Budi mengatakan, pemeriksaan terhadap Sudewo untuk melengkapi pemeriksaan sejumlah saksi sebelumnya yang juga didalami terkait peran Sudewo dalam perkara tersebut.

"Sebelumnya penyidik maraton melakukan pemeriksaan baik pihak-pihak di DJKA maupun pihak dari swasta ya, pendalaman terkait dengan proses mekanisme pengadaan barang dan jasa di lingkup DJKA," kata Budi.

Sebelumnya, KPK menetapkan Bupati nonaktif Pati Sudewo sebagai tersangka baru dalam perkara ini. KPK menduga Sudewo menerima fee proyek DJKA melalui orang kepercayaannya saat menjabat sebagai anggota Komisi V DPR RI periode 2019-2024.

KPK menegaskan akan menelusuri lebih jauh dugaan aliran dana kepada anggota Komisi V DPR lainnya. Berdasarkan fakta persidangan dan putusan perkara sebelumnya, terdapat 19 anggota dan pimpinan Komisi V DPR yang diduga terlibat dalam kasus ini.

Adapun perkara dugaan korupsi di DJKA Kementerian Perhubungan ini berawal dari operasi tangkap tangan (OTT) pada 11 April 2023. Dari OTT itu, KPK menjerat 10 orang sebagai tersangka.
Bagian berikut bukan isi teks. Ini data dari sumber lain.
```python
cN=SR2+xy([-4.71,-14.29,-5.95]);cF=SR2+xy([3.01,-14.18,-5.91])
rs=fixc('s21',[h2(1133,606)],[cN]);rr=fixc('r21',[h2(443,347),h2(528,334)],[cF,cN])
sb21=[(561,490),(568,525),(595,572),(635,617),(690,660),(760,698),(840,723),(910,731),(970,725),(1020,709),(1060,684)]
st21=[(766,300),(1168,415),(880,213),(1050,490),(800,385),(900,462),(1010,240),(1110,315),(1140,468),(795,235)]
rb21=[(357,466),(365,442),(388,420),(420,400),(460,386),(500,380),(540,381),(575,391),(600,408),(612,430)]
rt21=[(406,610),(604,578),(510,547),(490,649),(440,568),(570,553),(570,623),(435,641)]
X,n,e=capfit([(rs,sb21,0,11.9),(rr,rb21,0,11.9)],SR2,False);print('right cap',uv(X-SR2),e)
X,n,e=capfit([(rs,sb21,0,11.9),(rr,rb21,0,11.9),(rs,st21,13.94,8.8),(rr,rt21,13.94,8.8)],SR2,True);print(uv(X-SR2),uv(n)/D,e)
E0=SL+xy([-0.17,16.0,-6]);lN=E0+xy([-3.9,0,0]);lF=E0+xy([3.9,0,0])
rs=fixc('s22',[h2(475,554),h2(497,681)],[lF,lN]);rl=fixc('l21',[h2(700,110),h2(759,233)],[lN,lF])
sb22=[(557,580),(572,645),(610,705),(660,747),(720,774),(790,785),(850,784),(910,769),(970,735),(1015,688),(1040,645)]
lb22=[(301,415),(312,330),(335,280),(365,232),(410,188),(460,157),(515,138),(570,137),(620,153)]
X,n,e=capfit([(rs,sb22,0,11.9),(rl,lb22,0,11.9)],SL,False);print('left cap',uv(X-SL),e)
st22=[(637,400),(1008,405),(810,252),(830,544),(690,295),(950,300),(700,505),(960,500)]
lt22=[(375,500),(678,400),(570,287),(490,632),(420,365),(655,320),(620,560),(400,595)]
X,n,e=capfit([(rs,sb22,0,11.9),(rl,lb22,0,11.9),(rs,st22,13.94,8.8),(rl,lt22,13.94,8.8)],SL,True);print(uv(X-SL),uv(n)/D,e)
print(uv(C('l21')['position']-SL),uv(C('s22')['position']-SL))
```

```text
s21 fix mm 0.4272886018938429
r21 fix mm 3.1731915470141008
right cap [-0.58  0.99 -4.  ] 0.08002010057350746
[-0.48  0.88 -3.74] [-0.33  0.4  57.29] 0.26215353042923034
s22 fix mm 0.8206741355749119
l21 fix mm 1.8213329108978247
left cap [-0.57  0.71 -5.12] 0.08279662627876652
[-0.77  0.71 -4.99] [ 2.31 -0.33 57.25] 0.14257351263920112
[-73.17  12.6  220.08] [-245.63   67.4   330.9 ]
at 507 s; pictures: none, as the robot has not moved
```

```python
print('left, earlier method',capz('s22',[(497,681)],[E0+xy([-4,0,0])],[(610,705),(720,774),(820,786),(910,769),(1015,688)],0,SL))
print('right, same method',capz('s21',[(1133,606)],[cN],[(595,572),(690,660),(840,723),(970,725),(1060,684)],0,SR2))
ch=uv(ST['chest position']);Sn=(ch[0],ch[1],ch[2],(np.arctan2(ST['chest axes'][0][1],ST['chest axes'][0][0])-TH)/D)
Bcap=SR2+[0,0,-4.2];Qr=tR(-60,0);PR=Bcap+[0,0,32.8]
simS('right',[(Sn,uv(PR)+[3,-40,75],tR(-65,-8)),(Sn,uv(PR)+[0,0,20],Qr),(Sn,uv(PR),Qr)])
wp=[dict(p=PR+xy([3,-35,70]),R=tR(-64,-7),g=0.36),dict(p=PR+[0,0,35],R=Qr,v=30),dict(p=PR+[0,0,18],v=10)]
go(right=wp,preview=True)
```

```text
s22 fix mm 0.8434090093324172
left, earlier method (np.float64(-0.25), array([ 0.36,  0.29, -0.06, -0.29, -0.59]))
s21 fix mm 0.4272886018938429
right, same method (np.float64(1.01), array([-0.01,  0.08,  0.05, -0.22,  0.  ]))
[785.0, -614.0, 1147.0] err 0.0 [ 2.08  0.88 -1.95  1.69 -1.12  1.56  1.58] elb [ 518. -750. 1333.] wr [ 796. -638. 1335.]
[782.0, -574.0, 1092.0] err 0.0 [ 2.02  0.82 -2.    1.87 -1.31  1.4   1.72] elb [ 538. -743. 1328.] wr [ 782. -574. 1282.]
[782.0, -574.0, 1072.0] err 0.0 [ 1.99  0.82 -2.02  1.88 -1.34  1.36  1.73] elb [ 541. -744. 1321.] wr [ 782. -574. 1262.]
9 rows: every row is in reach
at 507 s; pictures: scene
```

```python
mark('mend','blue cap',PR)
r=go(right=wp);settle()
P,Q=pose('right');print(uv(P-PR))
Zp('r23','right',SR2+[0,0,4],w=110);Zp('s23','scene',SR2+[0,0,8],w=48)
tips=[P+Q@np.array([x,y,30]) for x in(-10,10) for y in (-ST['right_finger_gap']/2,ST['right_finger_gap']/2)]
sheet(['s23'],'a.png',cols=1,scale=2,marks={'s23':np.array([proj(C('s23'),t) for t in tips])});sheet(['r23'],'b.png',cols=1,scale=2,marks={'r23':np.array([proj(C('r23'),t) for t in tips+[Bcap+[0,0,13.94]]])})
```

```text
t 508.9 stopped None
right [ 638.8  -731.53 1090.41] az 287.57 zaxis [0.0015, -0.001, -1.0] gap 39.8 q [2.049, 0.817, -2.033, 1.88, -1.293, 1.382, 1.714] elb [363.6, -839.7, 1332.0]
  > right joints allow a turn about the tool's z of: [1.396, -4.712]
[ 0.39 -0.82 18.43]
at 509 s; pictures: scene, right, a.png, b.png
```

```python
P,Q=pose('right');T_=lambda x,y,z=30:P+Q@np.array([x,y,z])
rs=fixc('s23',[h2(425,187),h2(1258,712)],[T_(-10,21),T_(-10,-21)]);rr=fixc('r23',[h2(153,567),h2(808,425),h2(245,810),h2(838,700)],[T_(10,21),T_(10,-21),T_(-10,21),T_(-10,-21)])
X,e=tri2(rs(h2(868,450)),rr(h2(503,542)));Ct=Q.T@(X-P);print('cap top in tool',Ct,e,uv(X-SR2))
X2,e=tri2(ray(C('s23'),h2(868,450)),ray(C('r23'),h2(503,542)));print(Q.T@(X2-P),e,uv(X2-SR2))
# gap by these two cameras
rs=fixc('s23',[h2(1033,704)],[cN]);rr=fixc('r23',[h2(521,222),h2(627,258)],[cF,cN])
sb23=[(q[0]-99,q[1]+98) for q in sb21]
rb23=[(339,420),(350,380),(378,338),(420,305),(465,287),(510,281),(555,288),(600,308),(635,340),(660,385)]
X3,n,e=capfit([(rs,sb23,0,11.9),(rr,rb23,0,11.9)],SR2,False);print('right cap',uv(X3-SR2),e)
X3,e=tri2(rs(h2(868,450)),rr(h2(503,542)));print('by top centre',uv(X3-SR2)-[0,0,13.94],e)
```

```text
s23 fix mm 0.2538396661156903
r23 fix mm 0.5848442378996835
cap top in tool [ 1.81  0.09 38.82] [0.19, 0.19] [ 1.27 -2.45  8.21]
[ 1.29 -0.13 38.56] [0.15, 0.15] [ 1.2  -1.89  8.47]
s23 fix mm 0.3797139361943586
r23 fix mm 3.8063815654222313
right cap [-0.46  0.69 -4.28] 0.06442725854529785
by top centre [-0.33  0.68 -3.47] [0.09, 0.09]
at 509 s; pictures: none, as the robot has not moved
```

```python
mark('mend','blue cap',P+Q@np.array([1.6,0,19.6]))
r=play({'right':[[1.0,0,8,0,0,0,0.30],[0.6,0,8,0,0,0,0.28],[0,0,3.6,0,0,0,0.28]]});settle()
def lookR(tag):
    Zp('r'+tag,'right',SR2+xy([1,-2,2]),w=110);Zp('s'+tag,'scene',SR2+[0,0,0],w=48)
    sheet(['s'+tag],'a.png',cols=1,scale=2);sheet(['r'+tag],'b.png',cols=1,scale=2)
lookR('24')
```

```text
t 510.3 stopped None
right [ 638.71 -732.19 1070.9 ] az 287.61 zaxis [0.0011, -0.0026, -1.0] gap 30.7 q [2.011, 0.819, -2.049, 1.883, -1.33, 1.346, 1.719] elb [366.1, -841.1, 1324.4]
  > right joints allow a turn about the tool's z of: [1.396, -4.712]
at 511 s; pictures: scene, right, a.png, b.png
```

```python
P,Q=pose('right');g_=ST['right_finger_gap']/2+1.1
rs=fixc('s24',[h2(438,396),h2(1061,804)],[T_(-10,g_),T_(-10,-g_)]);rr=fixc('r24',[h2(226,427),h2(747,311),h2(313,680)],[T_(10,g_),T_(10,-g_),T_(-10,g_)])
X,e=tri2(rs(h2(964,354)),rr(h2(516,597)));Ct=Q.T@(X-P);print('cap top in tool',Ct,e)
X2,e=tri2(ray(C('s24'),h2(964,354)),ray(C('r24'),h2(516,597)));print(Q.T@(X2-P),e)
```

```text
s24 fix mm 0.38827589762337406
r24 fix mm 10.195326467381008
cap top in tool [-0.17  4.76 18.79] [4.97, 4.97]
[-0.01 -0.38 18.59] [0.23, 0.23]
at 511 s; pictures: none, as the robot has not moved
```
Beberapa di antaranya, pemilik perusahaan PT Istana Putra Agung Dion Renato Sugiarto, PPK BTP Semarang Bernard Hasibuan, dan Kepala BTP Semarang Putu Sumarjaya.

Dalam pengembangan kasus ini, KPK telah menjerat sekitar 21 orang tersangka yang terdiri dari unsur Kemenhub, anggota DPR, dan pihak swasta.